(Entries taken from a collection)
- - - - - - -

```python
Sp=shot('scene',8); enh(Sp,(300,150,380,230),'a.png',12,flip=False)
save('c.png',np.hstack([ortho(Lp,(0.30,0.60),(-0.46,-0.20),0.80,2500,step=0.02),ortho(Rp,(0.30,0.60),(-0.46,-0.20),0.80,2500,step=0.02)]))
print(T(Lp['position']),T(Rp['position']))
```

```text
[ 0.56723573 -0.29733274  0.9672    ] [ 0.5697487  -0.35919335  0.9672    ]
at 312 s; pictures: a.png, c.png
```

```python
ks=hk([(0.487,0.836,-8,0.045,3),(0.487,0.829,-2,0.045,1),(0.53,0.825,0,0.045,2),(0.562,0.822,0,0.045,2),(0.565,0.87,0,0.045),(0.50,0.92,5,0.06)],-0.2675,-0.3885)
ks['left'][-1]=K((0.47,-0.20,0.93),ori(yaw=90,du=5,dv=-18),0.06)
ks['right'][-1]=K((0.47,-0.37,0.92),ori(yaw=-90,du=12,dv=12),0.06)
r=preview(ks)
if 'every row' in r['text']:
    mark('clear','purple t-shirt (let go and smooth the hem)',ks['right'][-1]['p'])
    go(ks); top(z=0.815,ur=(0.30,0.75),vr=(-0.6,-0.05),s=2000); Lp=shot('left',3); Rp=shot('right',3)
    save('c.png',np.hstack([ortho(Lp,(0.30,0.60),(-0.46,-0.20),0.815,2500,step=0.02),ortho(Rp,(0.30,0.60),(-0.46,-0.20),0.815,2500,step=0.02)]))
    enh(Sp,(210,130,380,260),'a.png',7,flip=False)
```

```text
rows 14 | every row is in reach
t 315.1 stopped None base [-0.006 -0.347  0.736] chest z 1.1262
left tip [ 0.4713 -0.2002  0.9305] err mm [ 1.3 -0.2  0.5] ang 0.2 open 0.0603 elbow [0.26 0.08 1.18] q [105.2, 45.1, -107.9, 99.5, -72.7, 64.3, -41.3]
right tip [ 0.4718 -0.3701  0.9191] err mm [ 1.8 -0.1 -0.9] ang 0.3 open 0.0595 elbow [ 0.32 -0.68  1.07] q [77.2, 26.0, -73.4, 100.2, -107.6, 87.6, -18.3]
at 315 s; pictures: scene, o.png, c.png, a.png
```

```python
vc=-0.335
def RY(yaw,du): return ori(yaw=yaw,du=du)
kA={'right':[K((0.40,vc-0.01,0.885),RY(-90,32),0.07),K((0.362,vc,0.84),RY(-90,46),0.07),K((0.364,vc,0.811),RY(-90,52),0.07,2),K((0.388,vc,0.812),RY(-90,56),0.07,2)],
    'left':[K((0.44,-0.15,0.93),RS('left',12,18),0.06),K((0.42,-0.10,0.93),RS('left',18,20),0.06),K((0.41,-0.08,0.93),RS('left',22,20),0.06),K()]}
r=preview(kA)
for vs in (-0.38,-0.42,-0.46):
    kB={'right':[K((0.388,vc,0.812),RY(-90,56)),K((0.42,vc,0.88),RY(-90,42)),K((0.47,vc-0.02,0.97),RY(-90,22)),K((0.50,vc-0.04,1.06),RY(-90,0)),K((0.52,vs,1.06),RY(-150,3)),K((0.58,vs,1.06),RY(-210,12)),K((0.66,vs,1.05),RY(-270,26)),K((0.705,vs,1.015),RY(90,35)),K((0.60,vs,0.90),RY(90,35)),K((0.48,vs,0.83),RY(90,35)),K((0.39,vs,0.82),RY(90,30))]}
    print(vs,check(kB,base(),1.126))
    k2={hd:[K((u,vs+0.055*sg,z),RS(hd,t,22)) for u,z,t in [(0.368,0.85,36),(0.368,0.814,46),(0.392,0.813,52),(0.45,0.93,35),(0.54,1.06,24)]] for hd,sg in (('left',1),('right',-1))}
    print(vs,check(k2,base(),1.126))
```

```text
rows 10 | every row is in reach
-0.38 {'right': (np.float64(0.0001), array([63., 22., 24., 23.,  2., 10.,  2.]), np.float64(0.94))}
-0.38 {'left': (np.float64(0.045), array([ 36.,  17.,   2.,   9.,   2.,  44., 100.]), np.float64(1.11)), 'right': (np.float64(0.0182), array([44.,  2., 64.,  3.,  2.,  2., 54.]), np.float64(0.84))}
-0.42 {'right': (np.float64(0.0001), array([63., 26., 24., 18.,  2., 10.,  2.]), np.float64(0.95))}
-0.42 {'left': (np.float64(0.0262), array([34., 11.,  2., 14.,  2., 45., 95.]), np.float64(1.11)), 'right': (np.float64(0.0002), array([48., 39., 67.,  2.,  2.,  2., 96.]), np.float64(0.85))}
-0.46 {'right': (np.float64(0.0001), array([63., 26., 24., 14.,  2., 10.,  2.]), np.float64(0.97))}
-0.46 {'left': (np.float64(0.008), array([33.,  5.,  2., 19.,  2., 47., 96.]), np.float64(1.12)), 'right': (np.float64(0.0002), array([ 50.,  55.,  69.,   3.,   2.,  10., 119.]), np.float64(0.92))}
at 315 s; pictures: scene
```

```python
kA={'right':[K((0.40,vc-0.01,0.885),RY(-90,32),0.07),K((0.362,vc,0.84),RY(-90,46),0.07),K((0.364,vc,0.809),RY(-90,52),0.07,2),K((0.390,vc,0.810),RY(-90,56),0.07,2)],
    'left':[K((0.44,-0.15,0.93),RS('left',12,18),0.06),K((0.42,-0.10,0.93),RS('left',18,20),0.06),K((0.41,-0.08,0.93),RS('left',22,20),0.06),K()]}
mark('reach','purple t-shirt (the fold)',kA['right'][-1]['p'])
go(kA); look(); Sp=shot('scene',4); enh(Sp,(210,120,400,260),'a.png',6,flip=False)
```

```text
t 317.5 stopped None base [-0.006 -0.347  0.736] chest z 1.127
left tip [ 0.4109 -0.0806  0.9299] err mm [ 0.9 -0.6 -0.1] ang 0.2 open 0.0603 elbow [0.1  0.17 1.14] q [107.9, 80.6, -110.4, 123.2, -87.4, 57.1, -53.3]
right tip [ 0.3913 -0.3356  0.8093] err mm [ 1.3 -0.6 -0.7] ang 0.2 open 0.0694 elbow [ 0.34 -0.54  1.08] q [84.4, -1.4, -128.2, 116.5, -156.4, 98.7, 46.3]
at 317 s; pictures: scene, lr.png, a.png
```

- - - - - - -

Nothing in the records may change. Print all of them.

```python
Sp=shot('scene',8); enh(Sp,(300,150,380,230),'a.png',12,flip=False)
save('c.png',np.hstack([ortho(Lp,(0.30,0.60),(-0.46,-0.20),0.80,2500,step=0.02),ortho(Rp,(0.30,0.60),(-0.46,-0.20),0.80,2500,step=0.02)]))
print(T(Lp['position']),T(Rp['position']))
```

```text
[ 0.56723573 -0.29733274  0.9672    ] [ 0.5697487  -0.35919335  0.9672    ]
at 312 s; pictures: a.png, c.png
```

```python
ks=hk([(0.487,0.836,-8,0.045,3),(0.487,0.829,-2,0.045,1),(0.53,0.825,0,0.045,2),(0.562,0.822,0,0.045,2),(0.565,0.87,0,0.045),(0.50,0.92,5,0.06)],-0.2675,-0.3885)
ks['left'][-1]=K((0.47,-0.20,0.93),ori(yaw=90,du=5,dv=-18),0.06)
ks['right'][-1]=K((0.47,-0.37,0.92),ori(yaw=-90,du=12,dv=12),0.06)
r=preview(ks)
if 'every row' in r['text']:
    mark('clear','purple t-shirt (let go and smooth the hem)',ks['right'][-1]['p'])
    go(ks); top(z=0.815,ur=(0.30,0.75),vr=(-0.6,-0.05),s=2000); Lp=shot('left',3); Rp=shot('right',3)
    save('c.png',np.hstack([ortho(Lp,(0.30,0.60),(-0.46,-0.20),0.815,2500,step=0.02),ortho(Rp,(0.30,0.60),(-0.46,-0.20),0.815,2500,step=0.02)]))
    enh(Sp,(210,130,380,260),'a.png',7,flip=False)
```

```text
rows 14 | every row is in reach
t 315.1 stopped None base [-0.006 -0.347  0.736] chest z 1.1262
left tip [ 0.4713 -0.2002  0.9305] err mm [ 1.3 -0.2  0.5] ang 0.2 open 0.0603 elbow [0.26 0.08 1.18] q [105.2, 45.1, -107.9, 99.5, -72.7, 64.3, -41.3]
right tip [ 0.4718 -0.3701  0.9191] err mm [ 1.8 -0.1 -0.9] ang 0.3 open 0.0595 elbow [ 0.32 -0.68  1.07] q [77.2, 26.0, -73.4, 100.2, -107.6, 87.6, -18.3]
at 315 s; pictures: scene, o.png, c.png, a.png
```

```python
vc=-0.335
def RY(yaw,du): return ori(yaw=yaw,du=du)
kA={'right':[K((0.40,vc-0.01,0.885),RY(-90,32),0.07),K((0.362,vc,0.84),RY(-90,46),0.07),K((0.364,vc,0.811),RY(-90,52),0.07,2),K((0.388,vc,0.812),RY(-90,56),0.07,2)],
    'left':[K((0.44,-0.15,0.93),RS('left',12,18),0.06),K((0.42,-0.10,0.93),RS('left',18,20),0.06),K((0.41,-0.08,0.93),RS('left',22,20),0.06),K()]}
r=preview(kA)
for vs in (-0.38,-0.42,-0.46):
    kB={'right':[K((0.388,vc,0.812),RY(-90,56)),K((0.42,vc,0.88),RY(-90,42)),K((0.47,vc-0.02,0.97),RY(-90,22)),K((0.50,vc-0.04,1.06),RY(-90,0)),K((0.52,vs,1.06),RY(-150,3)),K((0.58,vs,1.06),RY(-210,12)),K((0.66,vs,1.05),RY(-270,26)),K((0.705,vs,1.015),RY(90,35)),K((0.60,vs,0.90),RY(90,35)),K((0.48,vs,0.83),RY(90,35)),K((0.39,vs,0.82),RY(90,30))]}
    print(vs,check(kB,base(),1.126))
    k2={hd:[K((u,vs+0.055*sg,z),RS(hd,t,22)) for u,z,t in [(0.368,0.85,36),(0.368,0.814,46),(0.392,0.813,52),(0.45,0.93,35),(0.54,1.06,24)]] for hd,sg in (('left',1),('right',-1))}
    print(vs,check(k2,base(),1.126))
```

```text
rows 10 | every row is in reach
-0.38 {'right': (np.float64(0.0001), array([63., 22., 24., 23.,  2., 10.,  2.]), np.float64(0.94))}
-0.38 {'left': (np.float64(0.045), array([ 36.,  17.,   2.,   9.,   2.,  44., 100.]), np.float64(1.11)), 'right': (np.float64(0.0182), array([44.,  2., 64.,  3.,  2.,  2., 54.]), np.float64(0.84))}
-0.42 {'right': (np.float64(0.0001), array([63., 26., 24., 18.,  2., 10.,  2.]), np.float64(0.95))}
-0.42 {'left': (np.float64(0.0262), array([34., 11.,  2., 14.,  2., 45., 95.]), np.float64(1.11)), 'right': (np.float64(0.0002), array([48., 39., 67.,  2.,  2.,  2., 96.]), np.float64(0.85))}
-0.46 {'right': (np.float64(0.0001), array([63., 26., 24., 14.,  2., 10.,  2.]), np.float64(0.97))}
-0.46 {'left': (np.float64(0.008), array([33.,  5.,  2., 19.,  2., 47., 96.]), np.float64(1.12)), 'right': (np.float64(0.0002), array([ 50.,  55.,  69.,   3.,   2.,  10., 119.]), np.float64(0.92))}
at 315 s; pictures: scene
```

```python
kA={'right':[K((0.40,vc-0.01,0.885),RY(-90,32),0.07),K((0.362,vc,0.84),RY(-90,46),0.07),K((0.364,vc,0.809),RY(-90,52),0.07,2),K((0.390,vc,0.810),RY(-90,56),0.07,2)],
    'left':[K((0.44,-0.15,0.93),RS('left',12,18),0.06),K((0.42,-0.10,0.93),RS('left',18,20),0.06),K((0.41,-0.08,0.93),RS('left',22,20),0.06),K()]}
mark('reach','purple t-shirt (the fold)',kA['right'][-1]['p'])
go(kA); look(); Sp=shot('scene',4); enh(Sp,(210,120,400,260),'a.png',6,flip=False)
```

```text
t 317.5 stopped None base [-0.006 -0.347  0.736] chest z 1.127
left tip [ 0.4109 -0.0806  0.9299] err mm [ 0.9 -0.6 -0.1] ang 0.2 open 0.0603 elbow [0.1  0.17 1.14] q [107.9, 80.6, -110.4, 123.2, -87.4, 57.1, -53.3]
right tip [ 0.3913 -0.3356  0.8093] err mm [ 1.3 -0.6 -0.7] ang 0.2 open 0.0694 elbow [ 0.34 -0.54  1.08] q [84.4, -1.4, -128.2, 116.5, -156.4, 98.7, 46.3]
at 317 s; pictures: scene, lr.png, a.png
```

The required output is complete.